Minggu ini, Federasi mengumumkan bahwa pada tahun 2021, jumlah robot industri yang baru dipasang di dunia akan meningkat 31 persen YoY, mencapai rekor 517.385. Akibatnya, pertumbuhan kembali secara signifikan lebih kuat dari perkiraan semula, sebelum Federasi awalnya memperkirakan bahwa penjualan robot global tidak akan melebihi 500,000 unit hingga tahun 2024.
Ini berarti bahwa penjualan robot global telah meningkat lebih dari dua kali lipat dalam enam tahun terakhir. Menurut perkiraan industri, penjualan industri robot meningkat sekitar 16 persen tahun lalu, mencapai $15 miliar.
Bieler mengatakan bahwa pasar telah mengalami stagnasi beberapa tahun lalu dan kini telah pulih. "Saat ini, kami terutama melihat bahwa aplikasi baru di luar industri otomotif memiliki permintaan tambahan untuk robot murah yang lebih murah." Misalnya, area ini memiliki persyaratan akurasi yang rendah. Oleh karena itu, robot dengan harga dasar sekitar $1000 terkadang dapat digunakan di area ini.
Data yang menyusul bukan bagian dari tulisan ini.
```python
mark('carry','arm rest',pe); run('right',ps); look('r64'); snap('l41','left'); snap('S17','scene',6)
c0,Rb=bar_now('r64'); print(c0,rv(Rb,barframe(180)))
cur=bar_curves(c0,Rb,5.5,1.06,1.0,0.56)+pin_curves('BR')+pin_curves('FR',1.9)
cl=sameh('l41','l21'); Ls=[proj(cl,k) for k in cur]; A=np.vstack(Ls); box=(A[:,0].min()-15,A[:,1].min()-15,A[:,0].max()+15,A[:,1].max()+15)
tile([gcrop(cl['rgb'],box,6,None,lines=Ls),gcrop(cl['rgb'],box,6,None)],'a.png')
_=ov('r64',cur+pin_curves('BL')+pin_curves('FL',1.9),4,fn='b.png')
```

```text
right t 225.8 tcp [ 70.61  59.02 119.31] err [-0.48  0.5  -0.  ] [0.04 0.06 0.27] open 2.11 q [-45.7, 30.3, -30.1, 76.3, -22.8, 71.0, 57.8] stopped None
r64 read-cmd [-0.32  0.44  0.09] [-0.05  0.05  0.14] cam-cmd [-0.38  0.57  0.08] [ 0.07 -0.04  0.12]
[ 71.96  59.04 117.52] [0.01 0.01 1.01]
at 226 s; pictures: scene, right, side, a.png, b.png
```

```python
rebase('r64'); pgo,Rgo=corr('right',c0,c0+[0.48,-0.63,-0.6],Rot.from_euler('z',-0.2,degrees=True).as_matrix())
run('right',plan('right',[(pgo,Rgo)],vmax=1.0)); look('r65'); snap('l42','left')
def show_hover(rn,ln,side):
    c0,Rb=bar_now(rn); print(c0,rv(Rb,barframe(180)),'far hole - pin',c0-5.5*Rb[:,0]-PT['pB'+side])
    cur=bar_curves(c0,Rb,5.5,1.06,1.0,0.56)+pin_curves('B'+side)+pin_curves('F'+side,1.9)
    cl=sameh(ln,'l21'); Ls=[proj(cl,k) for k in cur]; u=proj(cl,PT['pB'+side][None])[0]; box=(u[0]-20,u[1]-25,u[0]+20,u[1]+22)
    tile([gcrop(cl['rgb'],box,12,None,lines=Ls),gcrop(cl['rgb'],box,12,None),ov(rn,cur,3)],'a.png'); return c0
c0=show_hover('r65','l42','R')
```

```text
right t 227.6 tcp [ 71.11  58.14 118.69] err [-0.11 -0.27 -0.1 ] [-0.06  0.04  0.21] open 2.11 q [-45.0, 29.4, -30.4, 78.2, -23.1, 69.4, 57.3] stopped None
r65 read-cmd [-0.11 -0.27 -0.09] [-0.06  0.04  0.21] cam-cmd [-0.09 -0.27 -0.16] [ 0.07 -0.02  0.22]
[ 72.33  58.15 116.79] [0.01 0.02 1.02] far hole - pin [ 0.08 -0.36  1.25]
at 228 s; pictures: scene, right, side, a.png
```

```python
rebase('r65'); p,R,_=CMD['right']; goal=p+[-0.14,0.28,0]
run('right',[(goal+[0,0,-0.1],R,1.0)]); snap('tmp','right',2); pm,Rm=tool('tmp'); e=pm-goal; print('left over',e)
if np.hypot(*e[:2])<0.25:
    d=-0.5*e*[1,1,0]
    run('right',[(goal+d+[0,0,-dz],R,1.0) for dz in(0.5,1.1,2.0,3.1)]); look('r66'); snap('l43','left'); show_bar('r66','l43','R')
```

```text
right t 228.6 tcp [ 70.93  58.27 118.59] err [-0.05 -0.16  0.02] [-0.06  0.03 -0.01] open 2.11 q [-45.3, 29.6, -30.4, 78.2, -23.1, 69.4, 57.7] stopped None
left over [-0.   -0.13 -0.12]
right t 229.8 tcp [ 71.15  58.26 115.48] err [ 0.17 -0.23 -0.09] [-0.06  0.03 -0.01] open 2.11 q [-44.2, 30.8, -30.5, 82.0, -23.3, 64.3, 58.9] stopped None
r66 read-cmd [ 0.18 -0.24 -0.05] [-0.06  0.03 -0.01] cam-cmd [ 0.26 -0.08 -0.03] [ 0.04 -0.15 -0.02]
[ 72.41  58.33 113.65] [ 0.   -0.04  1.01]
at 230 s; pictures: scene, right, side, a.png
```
Federasi Robot Internasional memperkirakan bahwa jumlah robot yang baru dipasang di dunia akan meningkat 10 persen menjadi hampir 570.000 pada tahun 2022. Kemakmuran setelah epidemi COVID-19 akan stabil sampai batas tertentu, tetapi diperkirakan bahwa tingkat pertumbuhan dalam beberapa tahun ke depan juga akan berada dalam kisaran persentase satu digit yang tinggi.
Industri saat ini diuntungkan dari berbagai tren. Mengingat seringnya gangguan rantai pasokan, banyak perusahaan memindahkan jalur produksi lebih dekat ke rumah. Sami Atiya, direktur teknis ABB Robotics di Swiss, mengatakan: "Hampir tidak ada perusahaan yang tidak memperhatikan masalah ini sekarang." Karena tingginya biaya tenaga kerja dan kekurangan pekerja terampil, arus balik produksi semacam ini hanya dapat diwujudkan melalui tingkat otomatisasi yang lebih tinggi.
Biller mengatakan bahwa selama pandemi COVID-19, banyak pekerja industri (terutama pekerja Amerika) mencari pekerjaan baru, tetapi hanya sedikit pekerja yang memenuhi syarat. Inilah salah satu alasan mengapa jumlah robot yang baru dipasang di Amerika Serikat meningkat 14 persen menjadi 34987 tahun lalu.
Ada permintaan tinggi untuk robot di pasar, tetapi produsen kekurangan chip dan bahan lainnya. "Kami melihat waktu pengirimannya selama satu tahun," kata Bieler. "Ini sebenarnya agak pahit." Namun, ini juga berarti bahwa produsen memiliki pesanan yang cukup saat ini dan tidak terlalu bergantung pada fluktuasi ekonomi.
Model robot baru biasanya lebih fleksibel dan lebih mudah diprogram. Oleh karena itu, robot ini juga dapat digunakan di bidang selain industri otomotif, yang telah lama menjadi pembeli utama robot industri berat.
Dengan demikian, meskipun terjadi gejolak pasar global, produsen tetap optimis. "Permintaan robot lebih tinggi dari sebelumnya" kata Kenji Yamaguchi, CEO FANAC Pemimpin pasar dunia ini secara khusus berharap untuk mencapai pertumbuhan di Jerman dan negara-negara Eropa lainnya, di mana pangsa pasarnya lebih rendah daripada di wilayah lain.
Salah satu penantang terbesar FANAC adalah Perusahaan Kuka Jerman. Peter Monnen, CEO Cuka, mengatakan: "Sekarang kami berharap untuk menjadi tempat kedua dalam jangka menengah dan pemimpin pasar dunia dalam jangka panjang." Peringkat Kuka saat ini mirip dengan Yaskawa Electric Co., Ltd. dari Jepang, setelah FANAC dan ABB Robotics.
Tapi ada juga penantang baru, termasuk beberapa start-up. Elon Musk, CEO Tesla, baru-baru ini mendemonstrasikan prototipe robot humanoid "Optimus Prime", yang memindahkan bagian logam di pabrik mobil Tesla selama demonstrasi.